For the measurement of RDCs, we adapted these sequences to utilize sensitivity-enhanced TROSY or anti-TROSY spin-state selection, and we allowed J_HN coupling to become active during chemical shift evolution so that ¹H-¹⁵N splittings could be measured accurately (Figure 1). Alternatively, RDCs can be extracted by measuring the ¹H-¹⁵N half-splitting between a pair of TROSY and decoupled HSQC spectra.²³ Because the introduction of J_NC′ or J_NCα modulation is used only for the purpose of suppressing the detection of resonances, this modulation has no effect on the accuracy of the ¹H-¹⁵N splittings measured. As shown in Figure 1, the sequence is simplified to increase sensitivity in cases of a binary complex (Figure 1A), or the full pulse sequence (Figure 1B) is used in the case of a ternary complex. The total constant time period ∼33 ms (½ J_NC′) or ∼49 ms (½ J_NCα), respectively.¹⁹

As a proof of concept, we applied this approach to a ternary mixture of non-interacting proteins: maltose binding protein (MBP, 44 kDa), ubiquitin (8 kDa), and Kemptide (0.7 kDa). Proteins were either expressed in Escherichia coli BL21(DE3) to obtain uniform labeling ([U-²H, U-¹⁵N]-MBP and [U-¹⁵N,¹³C]-ubiquitin) or synthesized using solid phase synthesis with standard Fmoc chemistry ([¹⁵N-Ser⁵,¹³C′-Ala⁴]-Kemptide). The NMR sample contained 1.5 mM MBP, 1 mM ubiquitin, and 0.5 mM Kemptide.
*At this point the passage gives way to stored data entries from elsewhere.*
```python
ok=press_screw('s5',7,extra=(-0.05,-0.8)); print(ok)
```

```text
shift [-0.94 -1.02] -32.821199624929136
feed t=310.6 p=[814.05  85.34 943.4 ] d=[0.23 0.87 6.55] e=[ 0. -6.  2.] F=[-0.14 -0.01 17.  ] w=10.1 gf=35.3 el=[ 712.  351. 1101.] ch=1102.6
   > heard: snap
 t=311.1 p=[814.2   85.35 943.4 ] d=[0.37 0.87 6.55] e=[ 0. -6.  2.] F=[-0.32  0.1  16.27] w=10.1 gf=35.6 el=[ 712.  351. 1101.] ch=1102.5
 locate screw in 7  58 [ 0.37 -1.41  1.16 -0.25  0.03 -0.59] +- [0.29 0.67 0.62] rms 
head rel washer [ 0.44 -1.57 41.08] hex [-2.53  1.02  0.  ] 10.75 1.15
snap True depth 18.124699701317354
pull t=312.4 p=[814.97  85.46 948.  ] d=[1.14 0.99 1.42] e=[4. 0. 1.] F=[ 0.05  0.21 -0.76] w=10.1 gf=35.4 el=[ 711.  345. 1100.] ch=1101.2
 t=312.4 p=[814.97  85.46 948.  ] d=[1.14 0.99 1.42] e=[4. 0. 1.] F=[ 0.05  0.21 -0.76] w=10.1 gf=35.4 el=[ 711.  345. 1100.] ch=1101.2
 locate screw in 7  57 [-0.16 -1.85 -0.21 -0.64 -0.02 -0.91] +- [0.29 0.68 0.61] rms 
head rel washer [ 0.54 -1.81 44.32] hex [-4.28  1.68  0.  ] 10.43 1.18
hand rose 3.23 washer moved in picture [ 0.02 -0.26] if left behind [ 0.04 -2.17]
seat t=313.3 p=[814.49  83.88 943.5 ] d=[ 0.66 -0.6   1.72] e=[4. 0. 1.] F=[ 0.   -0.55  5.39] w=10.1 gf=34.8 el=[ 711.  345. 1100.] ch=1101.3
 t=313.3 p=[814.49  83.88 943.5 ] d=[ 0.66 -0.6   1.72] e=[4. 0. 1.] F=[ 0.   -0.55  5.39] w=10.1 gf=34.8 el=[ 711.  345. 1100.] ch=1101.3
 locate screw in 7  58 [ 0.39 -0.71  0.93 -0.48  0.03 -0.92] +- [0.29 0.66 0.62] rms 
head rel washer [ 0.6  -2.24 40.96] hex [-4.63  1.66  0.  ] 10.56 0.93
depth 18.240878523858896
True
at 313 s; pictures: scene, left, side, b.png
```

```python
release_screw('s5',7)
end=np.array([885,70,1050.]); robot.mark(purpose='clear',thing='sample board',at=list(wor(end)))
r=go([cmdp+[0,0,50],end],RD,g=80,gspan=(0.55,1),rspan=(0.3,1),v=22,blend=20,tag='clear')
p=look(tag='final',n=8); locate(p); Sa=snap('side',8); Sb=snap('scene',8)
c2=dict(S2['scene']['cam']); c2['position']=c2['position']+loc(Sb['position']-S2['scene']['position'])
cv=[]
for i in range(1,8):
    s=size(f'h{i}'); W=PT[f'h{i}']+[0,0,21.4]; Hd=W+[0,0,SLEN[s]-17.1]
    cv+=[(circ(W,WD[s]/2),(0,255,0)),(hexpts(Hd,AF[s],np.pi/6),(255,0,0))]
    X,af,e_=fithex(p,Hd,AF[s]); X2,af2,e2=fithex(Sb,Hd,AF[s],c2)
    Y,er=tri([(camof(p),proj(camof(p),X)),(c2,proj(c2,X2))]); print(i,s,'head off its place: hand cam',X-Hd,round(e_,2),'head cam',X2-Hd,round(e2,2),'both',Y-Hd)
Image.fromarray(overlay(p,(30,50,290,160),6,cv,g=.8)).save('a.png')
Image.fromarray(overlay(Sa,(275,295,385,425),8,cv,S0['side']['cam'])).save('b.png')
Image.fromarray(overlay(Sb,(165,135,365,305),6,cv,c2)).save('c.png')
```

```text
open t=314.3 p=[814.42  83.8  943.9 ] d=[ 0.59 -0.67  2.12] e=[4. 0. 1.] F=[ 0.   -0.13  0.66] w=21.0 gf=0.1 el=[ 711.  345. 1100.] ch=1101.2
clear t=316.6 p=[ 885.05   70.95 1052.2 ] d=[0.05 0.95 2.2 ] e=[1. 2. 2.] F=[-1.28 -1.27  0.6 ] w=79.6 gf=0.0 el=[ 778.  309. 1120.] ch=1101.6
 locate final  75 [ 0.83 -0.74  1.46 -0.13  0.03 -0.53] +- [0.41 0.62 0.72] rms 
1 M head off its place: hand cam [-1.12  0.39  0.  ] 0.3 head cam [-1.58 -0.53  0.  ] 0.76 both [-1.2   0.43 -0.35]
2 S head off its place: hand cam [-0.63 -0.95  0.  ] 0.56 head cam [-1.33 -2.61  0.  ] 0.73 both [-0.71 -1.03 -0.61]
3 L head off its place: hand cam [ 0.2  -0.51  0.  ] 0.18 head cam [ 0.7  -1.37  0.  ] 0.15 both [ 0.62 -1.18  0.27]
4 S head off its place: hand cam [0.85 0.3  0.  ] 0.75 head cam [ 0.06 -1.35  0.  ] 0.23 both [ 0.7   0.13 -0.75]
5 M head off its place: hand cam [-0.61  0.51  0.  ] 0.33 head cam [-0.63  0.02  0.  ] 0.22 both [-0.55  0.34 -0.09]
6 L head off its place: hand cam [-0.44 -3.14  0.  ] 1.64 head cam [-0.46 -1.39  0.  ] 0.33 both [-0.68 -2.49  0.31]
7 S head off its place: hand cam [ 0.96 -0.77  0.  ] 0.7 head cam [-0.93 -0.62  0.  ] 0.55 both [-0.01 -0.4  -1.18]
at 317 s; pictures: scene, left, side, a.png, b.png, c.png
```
The pulse sequence from Figure 1B was used to obtain the isotropic couplings for the ternary mixture shown in Figure 2. All ¹H-¹⁵N correlations were observed in the reference spectrum (Figure 2A), and the sub-spectra for each component was obtained by using spectral editing of the suppressed spectra (Figures 2B-D). Weak alignment was then introduced using pf1 phage (12 mg/ml), and the couplings were re-measured to obtain backbone RDC values for the well-folded proteins ubiquitin and MBP. Back-calculated RDC values based on the crystal structures 1UBQ (ubiquitin)²⁴ and 1OMP (MBP)²⁵ matched well with experimentally measured values obtained in this study (Figure S1, Supporting Information). Outliers from the MBP structure may arise from a small difference in pH (∼7.3 used here, vs. pH of 7.0 used previously) and possibly from the slightly different construct used in this study which has an N-terminal His₆ tag and an artifact of a TEV-cleavage site that left four extra residues at the C-terminus.²⁶ Thus, coupling values from this single sample were sufficient to define the backbone conformational space of these structured proteins, along with their relative alignment tensors.

This new approach to measuring backbone RDC values in a ternary complex eliminates the need for multiple samples, removes errors from sample inconsistencies, and ultimately reduces costs related to the preparation of multiple samples. Although shown only for a tertiary mixture of proteins, this approach will work for soluble and membrane proteins, so long as the reference HSQC experiment can be obtained. In the case of membrane proteins, lanthanides or polyacrylamide gels may be used to introduce weak alignment so that the detergent or bicelle are not perturbed.^16,27

When a binary mixture of proteins is studied, the signal-to-noise (S/N) resulting from the pulse sequence (Figure 1A) used to detect the ¹⁵N-labeled species is √2 higher than approaches that rely on a HNCO-based sequence,¹⁸ as has been proposed recently.^20,21 In addition, the time period in which magnetization is transverse in HNCO-based experiments is ∼68 ms, whereas the sequences presented here only require half this time period (∼33 ms) for a binary mixture or ∼49 ms for a ternary mixture. Our laboratories have shown that, for large proteins, the constant-time spin-echo filter used in this approach has superior S/N and works well when HNCO-based sequences provide insufficient S/N, particularly in cases which T₂ values are less than ∼50 ms.¹⁸

In summary, we present a new approach for the acquisition of backbone amide RDCs for binary or ternary complexes using a single sample. Together with the applicability of these sequences to monitor chemical shift perturbations in titration experiments,¹⁹ this method provides useful orientational restraints for high-resolution studies of protein complexes.¹¹ Since numerous biological processes rely on protein assemblies or transient interactions, this approach should be well suited for a wide range of applications.